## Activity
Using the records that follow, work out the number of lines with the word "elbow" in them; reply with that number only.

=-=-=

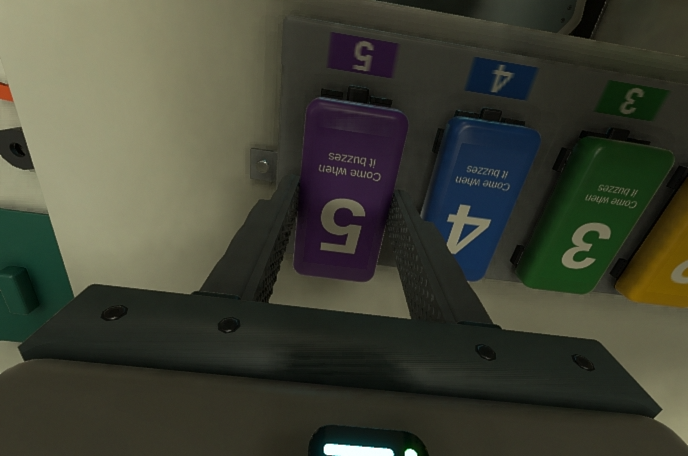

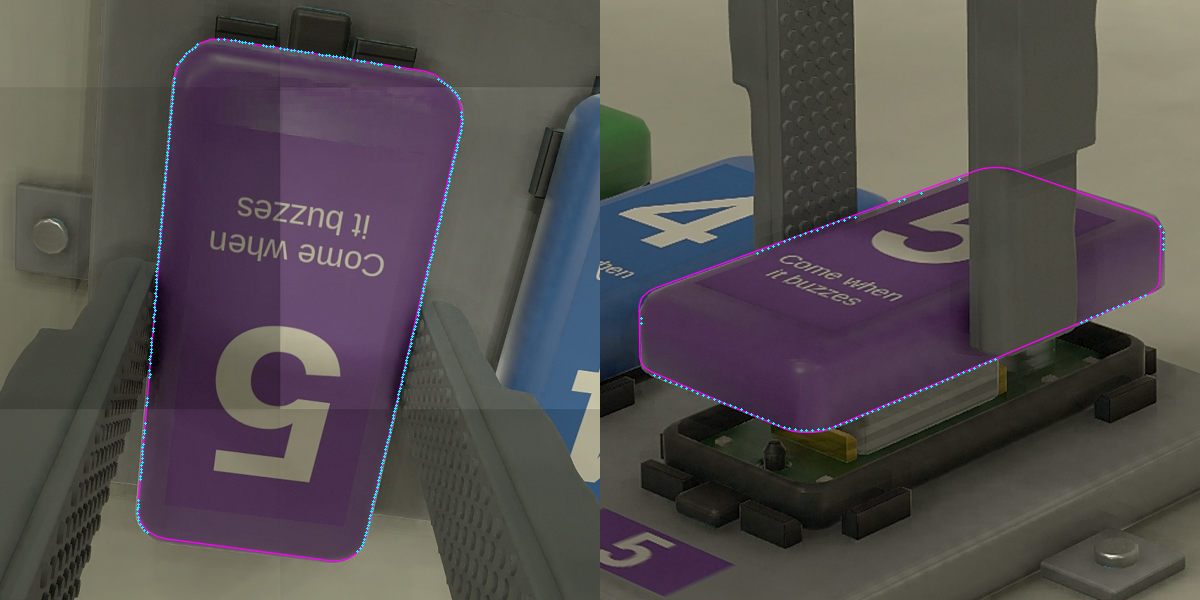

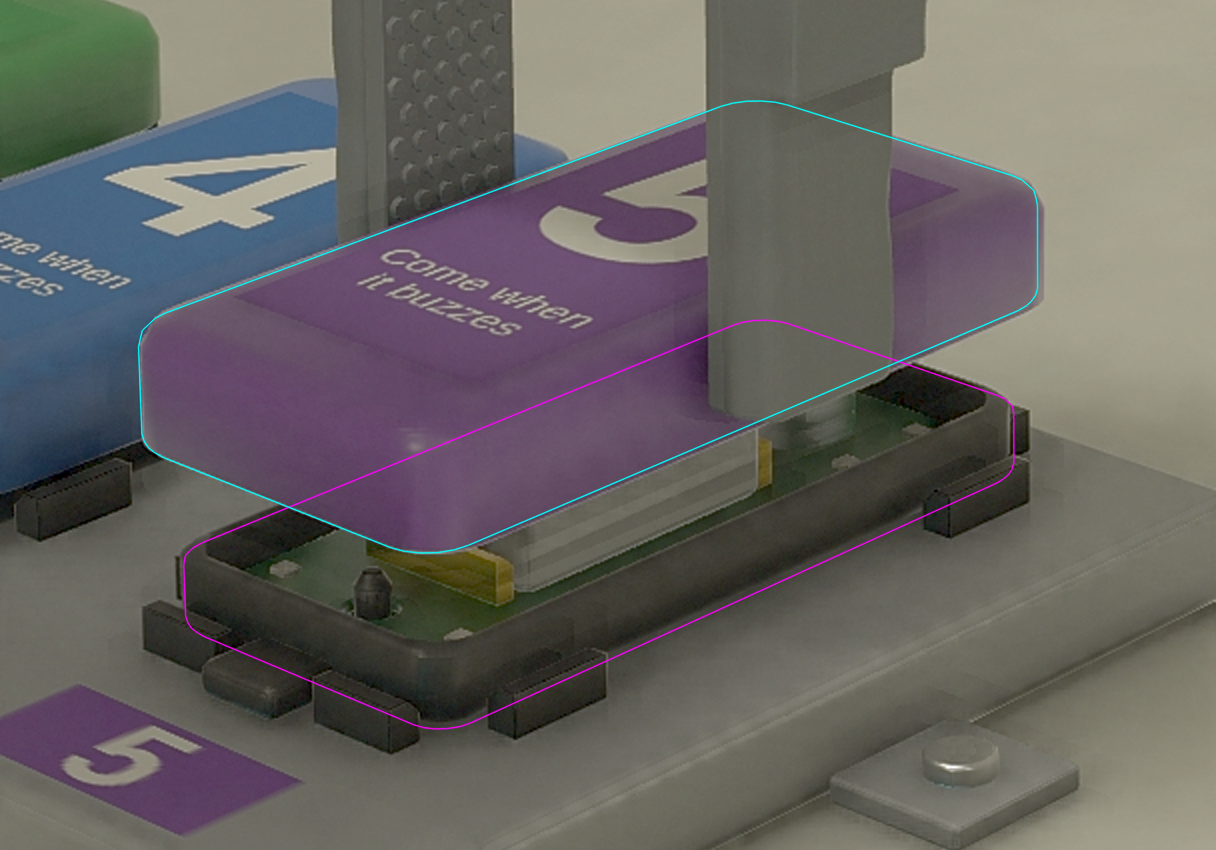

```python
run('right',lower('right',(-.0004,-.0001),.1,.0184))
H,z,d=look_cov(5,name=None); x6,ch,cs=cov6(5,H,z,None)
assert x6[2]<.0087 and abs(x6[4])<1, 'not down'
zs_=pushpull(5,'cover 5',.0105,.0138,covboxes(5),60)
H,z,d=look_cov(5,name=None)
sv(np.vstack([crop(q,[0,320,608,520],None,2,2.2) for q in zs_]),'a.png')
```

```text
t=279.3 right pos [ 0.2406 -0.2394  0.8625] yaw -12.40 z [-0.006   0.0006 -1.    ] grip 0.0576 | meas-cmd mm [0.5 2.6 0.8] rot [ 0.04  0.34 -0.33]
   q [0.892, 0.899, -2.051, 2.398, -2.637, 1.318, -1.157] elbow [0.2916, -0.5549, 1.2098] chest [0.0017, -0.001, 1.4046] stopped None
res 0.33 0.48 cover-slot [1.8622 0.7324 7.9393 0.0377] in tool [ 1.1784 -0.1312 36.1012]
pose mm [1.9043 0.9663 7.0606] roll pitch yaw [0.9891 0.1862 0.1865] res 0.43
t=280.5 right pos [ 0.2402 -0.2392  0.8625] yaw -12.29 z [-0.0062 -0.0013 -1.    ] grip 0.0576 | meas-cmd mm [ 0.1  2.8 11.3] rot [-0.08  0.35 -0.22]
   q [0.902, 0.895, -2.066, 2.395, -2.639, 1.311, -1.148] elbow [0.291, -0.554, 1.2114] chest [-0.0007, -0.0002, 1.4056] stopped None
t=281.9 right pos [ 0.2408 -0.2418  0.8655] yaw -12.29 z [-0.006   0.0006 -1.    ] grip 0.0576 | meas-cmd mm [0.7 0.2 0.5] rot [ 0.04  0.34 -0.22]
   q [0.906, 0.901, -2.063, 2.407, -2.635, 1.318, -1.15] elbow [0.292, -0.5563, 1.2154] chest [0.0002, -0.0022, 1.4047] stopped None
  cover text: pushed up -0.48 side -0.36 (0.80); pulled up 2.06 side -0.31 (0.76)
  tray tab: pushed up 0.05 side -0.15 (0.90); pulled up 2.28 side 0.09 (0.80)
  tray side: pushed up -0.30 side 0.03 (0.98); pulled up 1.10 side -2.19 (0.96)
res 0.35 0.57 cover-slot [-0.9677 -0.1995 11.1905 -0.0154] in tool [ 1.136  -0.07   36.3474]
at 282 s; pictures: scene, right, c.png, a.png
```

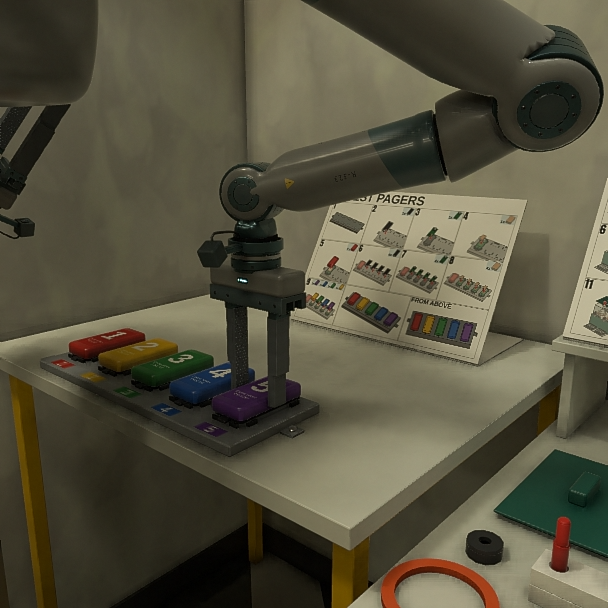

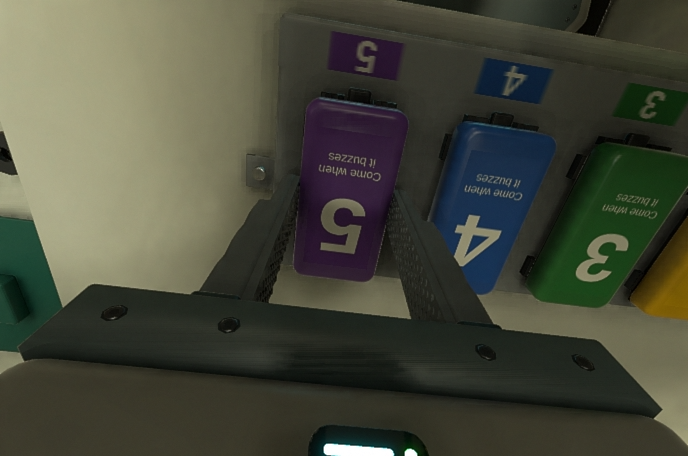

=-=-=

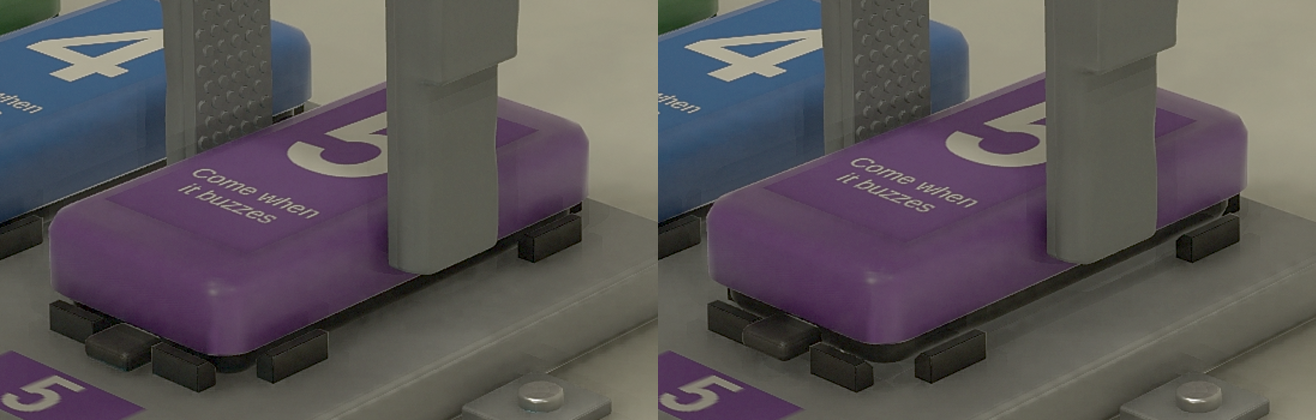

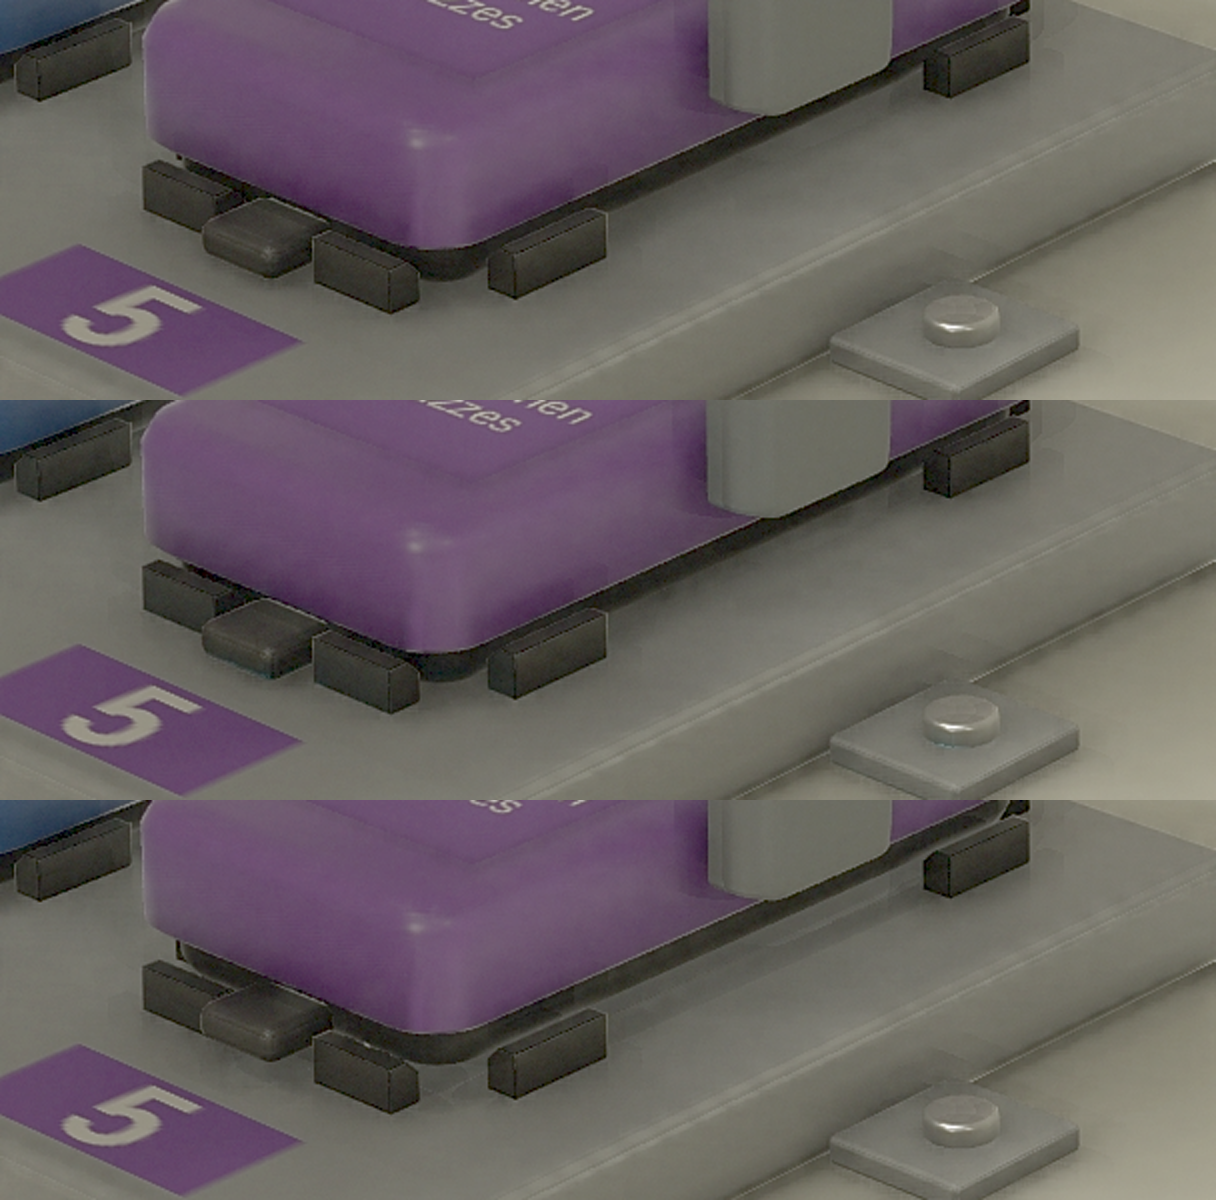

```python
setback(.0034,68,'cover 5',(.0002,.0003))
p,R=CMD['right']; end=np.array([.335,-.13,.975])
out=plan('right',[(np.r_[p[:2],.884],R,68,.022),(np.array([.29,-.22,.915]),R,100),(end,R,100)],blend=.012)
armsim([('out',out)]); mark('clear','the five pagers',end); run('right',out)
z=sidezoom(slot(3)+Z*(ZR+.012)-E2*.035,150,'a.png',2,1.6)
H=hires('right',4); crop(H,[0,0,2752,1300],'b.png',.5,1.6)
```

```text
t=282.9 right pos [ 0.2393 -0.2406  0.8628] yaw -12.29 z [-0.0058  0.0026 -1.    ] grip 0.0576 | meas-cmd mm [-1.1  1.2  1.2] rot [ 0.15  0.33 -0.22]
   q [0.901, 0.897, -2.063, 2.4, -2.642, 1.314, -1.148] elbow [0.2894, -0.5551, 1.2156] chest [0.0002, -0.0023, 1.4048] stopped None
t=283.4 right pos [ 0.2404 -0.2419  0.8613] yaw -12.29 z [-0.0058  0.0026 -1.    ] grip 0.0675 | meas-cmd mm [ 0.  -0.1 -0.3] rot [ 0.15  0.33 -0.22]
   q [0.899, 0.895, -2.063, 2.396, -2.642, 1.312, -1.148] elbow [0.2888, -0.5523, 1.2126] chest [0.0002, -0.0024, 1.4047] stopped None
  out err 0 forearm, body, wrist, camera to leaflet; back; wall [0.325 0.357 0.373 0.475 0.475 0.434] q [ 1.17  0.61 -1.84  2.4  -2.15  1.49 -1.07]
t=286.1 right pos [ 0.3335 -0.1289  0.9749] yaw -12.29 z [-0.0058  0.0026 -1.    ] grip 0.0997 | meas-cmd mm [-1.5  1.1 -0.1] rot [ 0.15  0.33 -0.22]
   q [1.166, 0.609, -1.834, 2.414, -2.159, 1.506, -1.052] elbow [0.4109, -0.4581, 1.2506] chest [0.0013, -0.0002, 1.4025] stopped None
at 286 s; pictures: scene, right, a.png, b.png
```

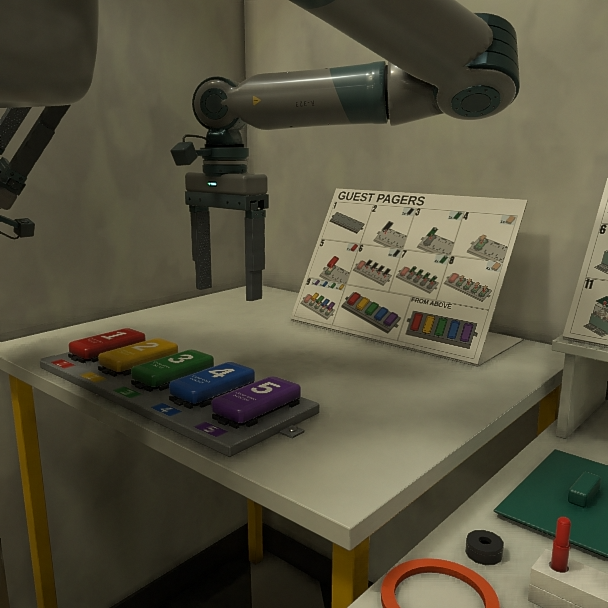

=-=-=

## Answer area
6